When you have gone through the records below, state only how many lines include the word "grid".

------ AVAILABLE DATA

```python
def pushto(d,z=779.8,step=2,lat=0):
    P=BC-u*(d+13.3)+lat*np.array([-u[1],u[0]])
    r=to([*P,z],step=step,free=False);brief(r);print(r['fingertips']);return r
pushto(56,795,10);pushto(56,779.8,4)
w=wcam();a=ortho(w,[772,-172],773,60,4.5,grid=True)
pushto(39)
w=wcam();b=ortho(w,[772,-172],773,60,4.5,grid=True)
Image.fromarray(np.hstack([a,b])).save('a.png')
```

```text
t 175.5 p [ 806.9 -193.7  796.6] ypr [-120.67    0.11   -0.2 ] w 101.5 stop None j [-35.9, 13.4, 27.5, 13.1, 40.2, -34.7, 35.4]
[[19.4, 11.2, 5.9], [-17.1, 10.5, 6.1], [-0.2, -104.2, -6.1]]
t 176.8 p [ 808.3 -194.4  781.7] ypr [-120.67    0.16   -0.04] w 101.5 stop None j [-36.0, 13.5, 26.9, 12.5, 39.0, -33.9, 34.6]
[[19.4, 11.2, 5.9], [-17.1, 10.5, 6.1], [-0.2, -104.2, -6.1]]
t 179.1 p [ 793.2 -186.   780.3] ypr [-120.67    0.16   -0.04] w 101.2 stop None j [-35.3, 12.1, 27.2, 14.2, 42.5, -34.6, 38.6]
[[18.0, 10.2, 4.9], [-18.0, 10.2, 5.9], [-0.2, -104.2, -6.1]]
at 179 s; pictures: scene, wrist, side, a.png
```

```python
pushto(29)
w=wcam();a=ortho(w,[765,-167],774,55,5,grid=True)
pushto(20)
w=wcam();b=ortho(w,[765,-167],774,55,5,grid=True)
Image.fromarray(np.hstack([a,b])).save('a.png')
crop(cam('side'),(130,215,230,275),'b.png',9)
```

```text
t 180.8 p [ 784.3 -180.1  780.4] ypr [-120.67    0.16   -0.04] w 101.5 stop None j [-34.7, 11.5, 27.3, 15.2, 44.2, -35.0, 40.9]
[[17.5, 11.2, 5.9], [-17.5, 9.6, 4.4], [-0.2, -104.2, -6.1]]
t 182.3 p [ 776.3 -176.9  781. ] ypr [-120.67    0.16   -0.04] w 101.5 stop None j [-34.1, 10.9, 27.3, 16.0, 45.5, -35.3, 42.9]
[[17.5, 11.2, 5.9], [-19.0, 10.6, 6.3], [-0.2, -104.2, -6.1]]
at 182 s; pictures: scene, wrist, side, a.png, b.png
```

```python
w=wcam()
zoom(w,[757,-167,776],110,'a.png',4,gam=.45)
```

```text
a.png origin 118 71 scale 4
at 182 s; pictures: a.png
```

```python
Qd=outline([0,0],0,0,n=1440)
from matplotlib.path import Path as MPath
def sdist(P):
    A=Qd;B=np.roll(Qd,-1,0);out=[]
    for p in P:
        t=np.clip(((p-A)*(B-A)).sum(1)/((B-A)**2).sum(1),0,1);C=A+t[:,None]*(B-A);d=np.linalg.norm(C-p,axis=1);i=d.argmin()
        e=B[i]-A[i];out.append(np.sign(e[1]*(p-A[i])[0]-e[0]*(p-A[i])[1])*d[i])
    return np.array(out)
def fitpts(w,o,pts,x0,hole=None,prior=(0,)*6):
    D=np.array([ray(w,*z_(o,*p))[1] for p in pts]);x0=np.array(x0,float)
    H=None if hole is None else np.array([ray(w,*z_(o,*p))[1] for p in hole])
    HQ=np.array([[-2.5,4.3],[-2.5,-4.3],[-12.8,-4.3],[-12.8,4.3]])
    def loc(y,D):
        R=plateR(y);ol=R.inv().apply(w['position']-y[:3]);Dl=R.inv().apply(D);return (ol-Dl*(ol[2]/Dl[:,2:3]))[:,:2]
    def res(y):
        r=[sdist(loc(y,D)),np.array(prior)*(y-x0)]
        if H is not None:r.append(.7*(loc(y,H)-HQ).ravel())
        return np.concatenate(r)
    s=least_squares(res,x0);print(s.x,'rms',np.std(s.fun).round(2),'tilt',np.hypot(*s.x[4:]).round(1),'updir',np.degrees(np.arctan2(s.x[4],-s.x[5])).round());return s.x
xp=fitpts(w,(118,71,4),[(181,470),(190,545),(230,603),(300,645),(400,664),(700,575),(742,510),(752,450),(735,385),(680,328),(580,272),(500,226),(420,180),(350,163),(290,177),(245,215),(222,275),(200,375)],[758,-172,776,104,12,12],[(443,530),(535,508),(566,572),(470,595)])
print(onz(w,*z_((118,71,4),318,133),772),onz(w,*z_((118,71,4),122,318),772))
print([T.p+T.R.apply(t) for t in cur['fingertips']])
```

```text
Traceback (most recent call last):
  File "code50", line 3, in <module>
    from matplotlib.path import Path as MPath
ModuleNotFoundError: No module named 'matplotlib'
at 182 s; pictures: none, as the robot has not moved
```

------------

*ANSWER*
4